The judge’s opinion on the scope of his ruling was pretty clear in his order requesting input. He didn’t exactly call the clerk an idiot in so many words, but it was implied.

The counsel for the couples filed a brief yesterday in which they argued that Hinkle’s ruling applied to all the state.

Attorney General Bondi’s brief was a bit more circumspect. Bondi didn’t give an opinion about what the scope of the ruling should be, choosing instead to let the judge do that. She noted that the wording of the original order may not explicitly include all of the state’s county clerks but requested that the judge just tell her what he meant.

This Court is best situated to determine the reach of its own order.

If the Court intends the injunction to have effects beyond those that appear on its face, or beyond the interpretation of the Brenner plaintiffs’ counsel, the Court may wish provide appropriate clarification.

In other words, ‘Judge, I don’t think your order says what you want it to say, so please give me some language that tells me what to do’.

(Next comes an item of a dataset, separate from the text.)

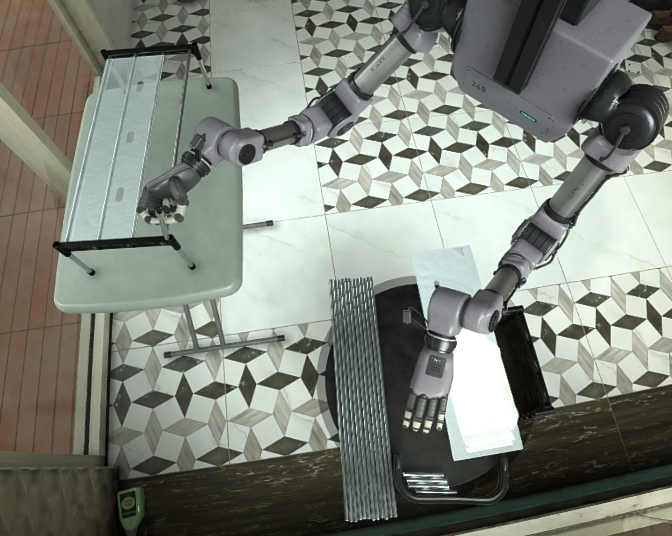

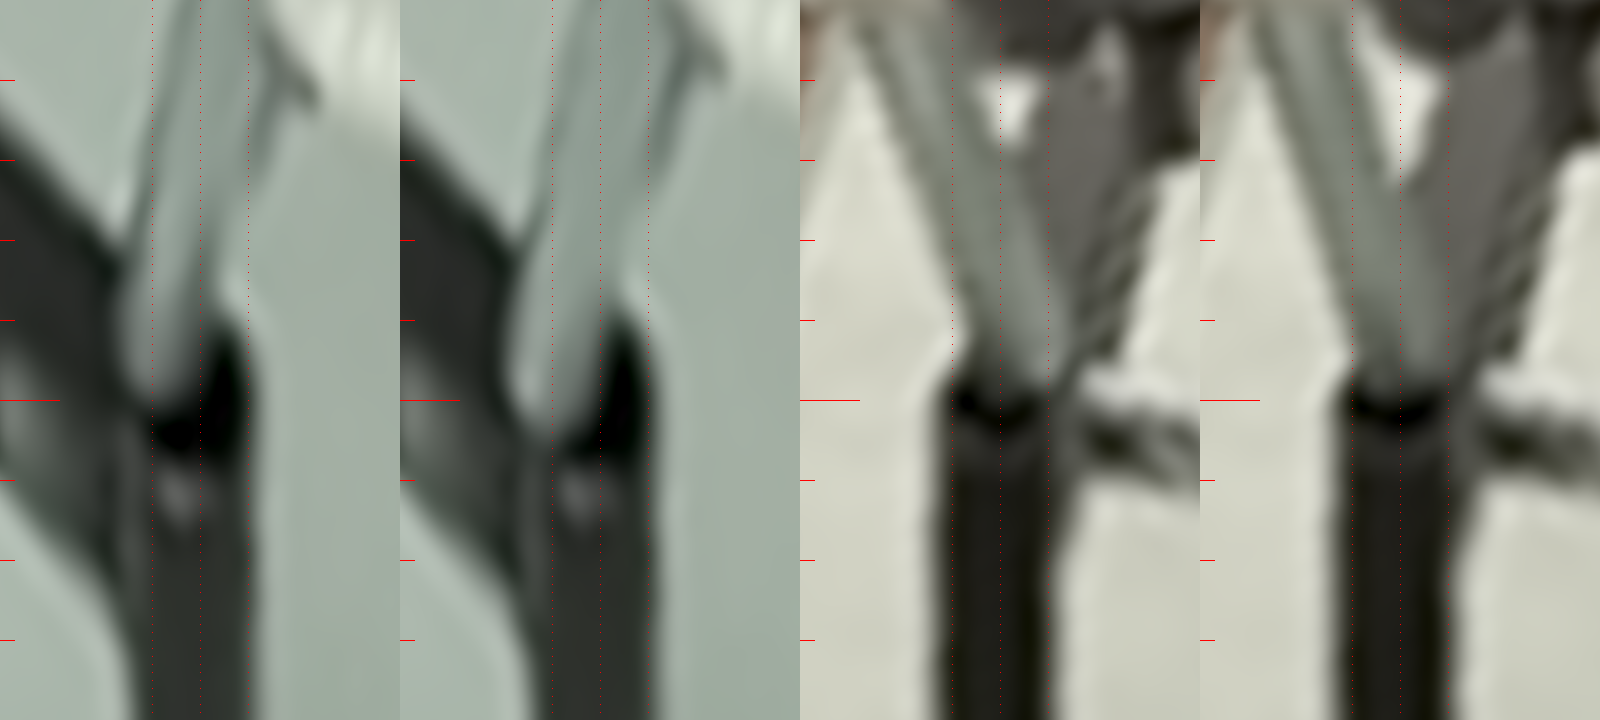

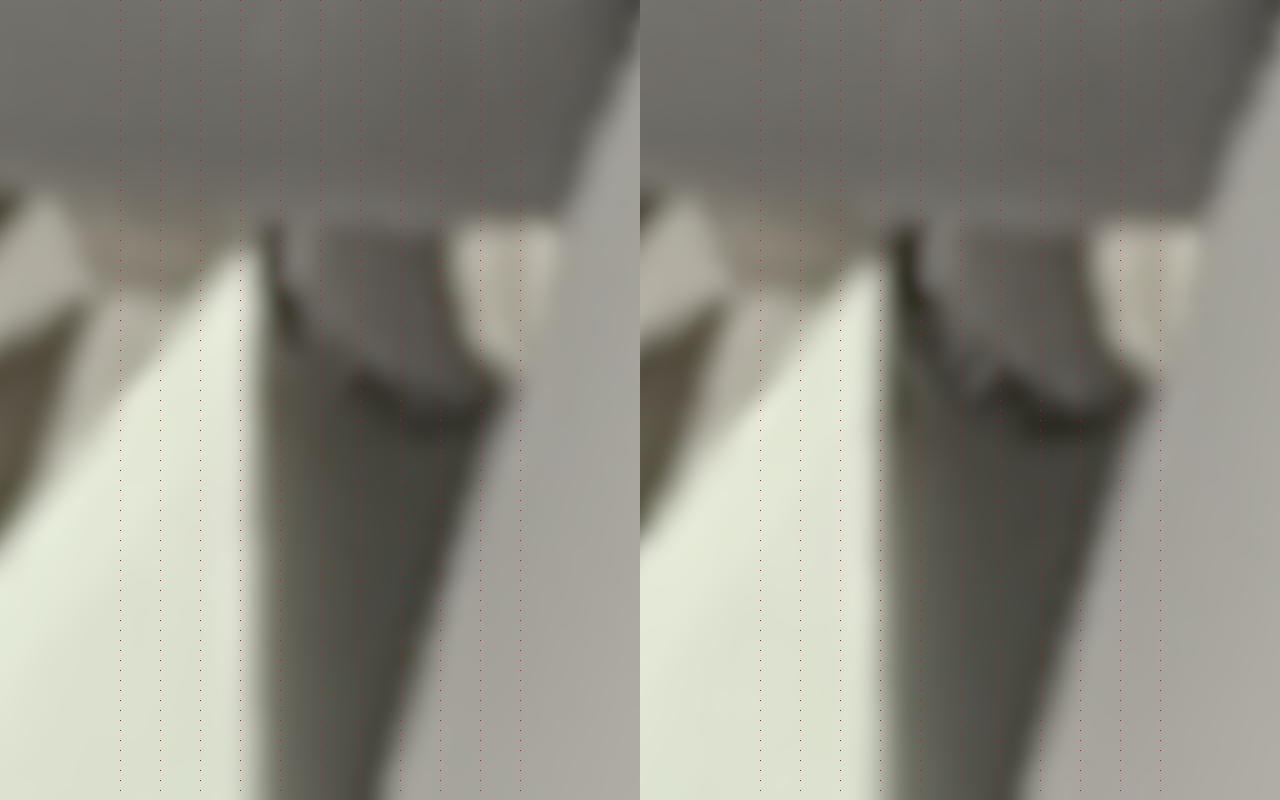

I don’t think the judge’s position is going to change. So we should expect ‘clarifying language’ to be released shortly and that same-sex marriages will be legal throughout the state a week from today.

Hunter

December 31st, 2014

Judge Hinkle’s order seems quite clear:

“4. The defendant Secretary of the Florida Department of Management Services and the defendant Florida Surgeon General must take no steps to enforce or apply these Florida provisions on same-sex marriage: Florida Constitution, Article I, §2; Florida Statutes § 741.212; and
Florida Statutes § 741.04(1). The preliminary injunction set out in this paragraph will take effect upon the posting of security in the amount of $500 for costs and damages sustained by a party found to have been wrongfully enjoined. The preliminary injunction
binds the Secretary, the Surgeon General, and their officers, agents, servants, employees, and attorneys — and others in active concert or participation with any of them — who
receive actual notice of this injunction by personal service or 0therwise.”

The only part of the order that specifies Washington County is section 6, which simply says that the Clerk of Court must issue a marriage license to those plaintiffs.

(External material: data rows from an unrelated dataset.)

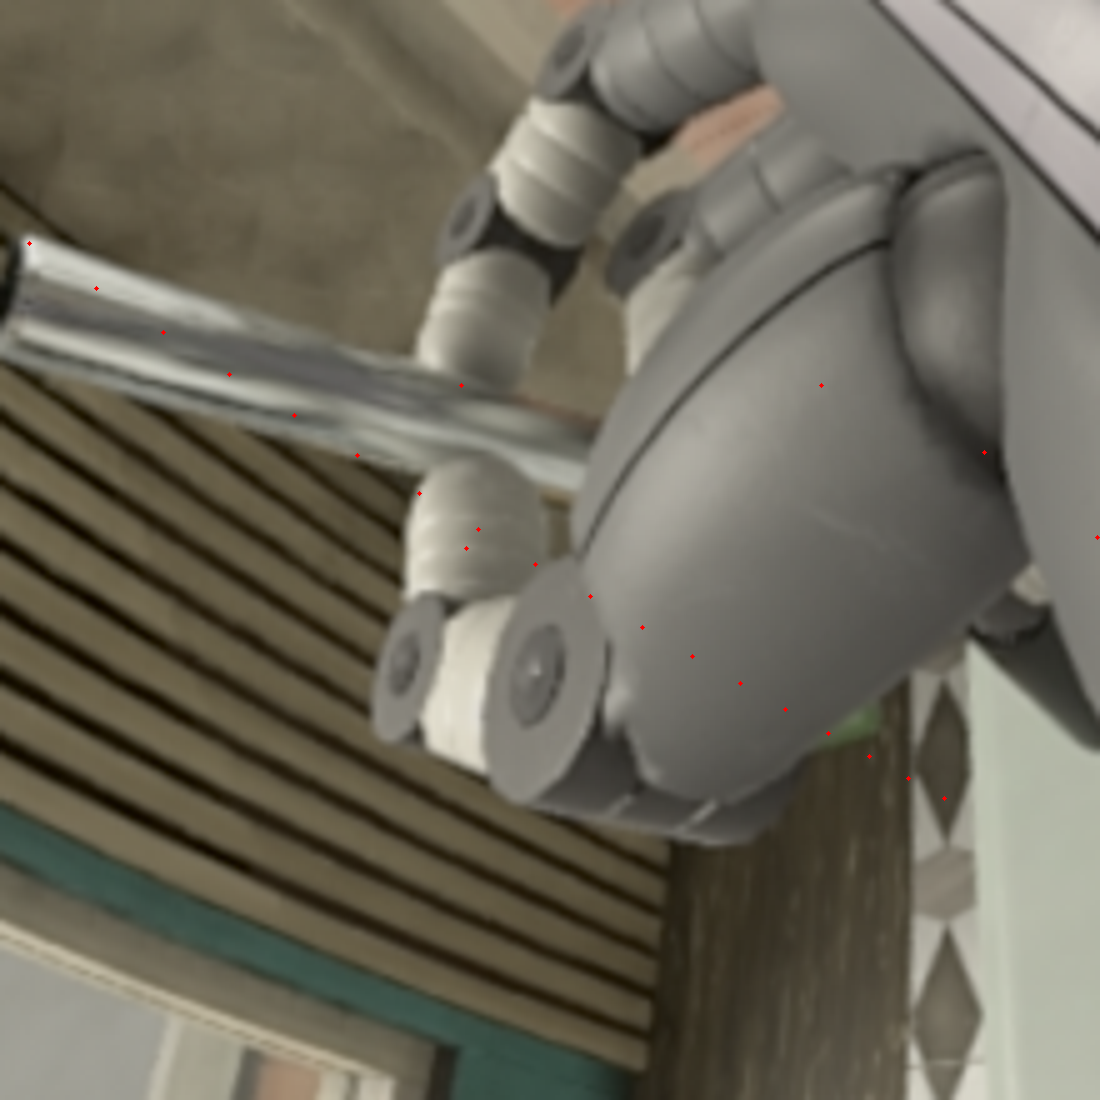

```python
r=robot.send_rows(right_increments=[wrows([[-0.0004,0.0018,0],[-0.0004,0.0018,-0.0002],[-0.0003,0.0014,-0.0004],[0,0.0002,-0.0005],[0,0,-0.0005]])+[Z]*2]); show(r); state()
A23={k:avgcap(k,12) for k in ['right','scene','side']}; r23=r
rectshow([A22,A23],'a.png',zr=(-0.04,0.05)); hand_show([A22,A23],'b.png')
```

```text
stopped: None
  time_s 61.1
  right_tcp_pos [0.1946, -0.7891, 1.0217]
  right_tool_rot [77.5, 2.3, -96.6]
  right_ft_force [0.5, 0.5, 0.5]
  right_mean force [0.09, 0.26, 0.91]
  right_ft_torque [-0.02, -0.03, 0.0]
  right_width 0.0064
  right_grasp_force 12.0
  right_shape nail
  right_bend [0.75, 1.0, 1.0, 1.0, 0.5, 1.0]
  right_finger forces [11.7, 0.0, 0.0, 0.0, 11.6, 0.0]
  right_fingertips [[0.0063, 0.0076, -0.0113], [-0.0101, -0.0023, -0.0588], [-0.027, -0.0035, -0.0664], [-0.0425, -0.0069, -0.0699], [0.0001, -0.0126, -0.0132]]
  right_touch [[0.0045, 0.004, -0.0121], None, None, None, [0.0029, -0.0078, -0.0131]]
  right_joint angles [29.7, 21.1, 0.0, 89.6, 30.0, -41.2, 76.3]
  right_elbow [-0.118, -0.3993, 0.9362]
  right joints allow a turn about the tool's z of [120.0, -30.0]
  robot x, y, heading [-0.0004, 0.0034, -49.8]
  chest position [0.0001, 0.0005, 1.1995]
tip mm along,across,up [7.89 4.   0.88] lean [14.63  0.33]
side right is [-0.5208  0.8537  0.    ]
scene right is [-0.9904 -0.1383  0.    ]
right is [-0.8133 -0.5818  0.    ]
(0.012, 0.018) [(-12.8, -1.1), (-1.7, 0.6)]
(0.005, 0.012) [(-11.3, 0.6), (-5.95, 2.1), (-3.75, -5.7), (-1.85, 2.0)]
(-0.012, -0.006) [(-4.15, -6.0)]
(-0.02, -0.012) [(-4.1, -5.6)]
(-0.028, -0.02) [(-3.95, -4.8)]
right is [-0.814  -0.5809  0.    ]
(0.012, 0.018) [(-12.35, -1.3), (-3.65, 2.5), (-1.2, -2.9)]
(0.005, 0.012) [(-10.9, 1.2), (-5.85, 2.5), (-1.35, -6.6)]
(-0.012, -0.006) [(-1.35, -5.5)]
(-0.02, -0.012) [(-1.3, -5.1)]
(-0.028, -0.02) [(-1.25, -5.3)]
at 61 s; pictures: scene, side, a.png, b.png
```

Note also that this is an order on consolidated cases, involving plaintiffs who live in Miami, Miami Beach, Pensacola, and Palm Beach Gardens, as well as Washington County, which is up in the panhandle.

Something tells me that Judge Hinkle is not thrilled at being asked for “clarification” based on a BS opinion offered by the counsel to the clerks’ association — the state may take no steps to enforce the same-sex marriage bans in the constitution and statutes, so no clerk is in danger of being arrested. To claim that the order applies only to Washington County is ludicrous.

Neil

December 31st, 2014

It really is quite extraordinary that “La la la, not listening, judge say what?” has so far been the Attorney-General’s line on the issue. I guess that line is the political fence she’s sitting on.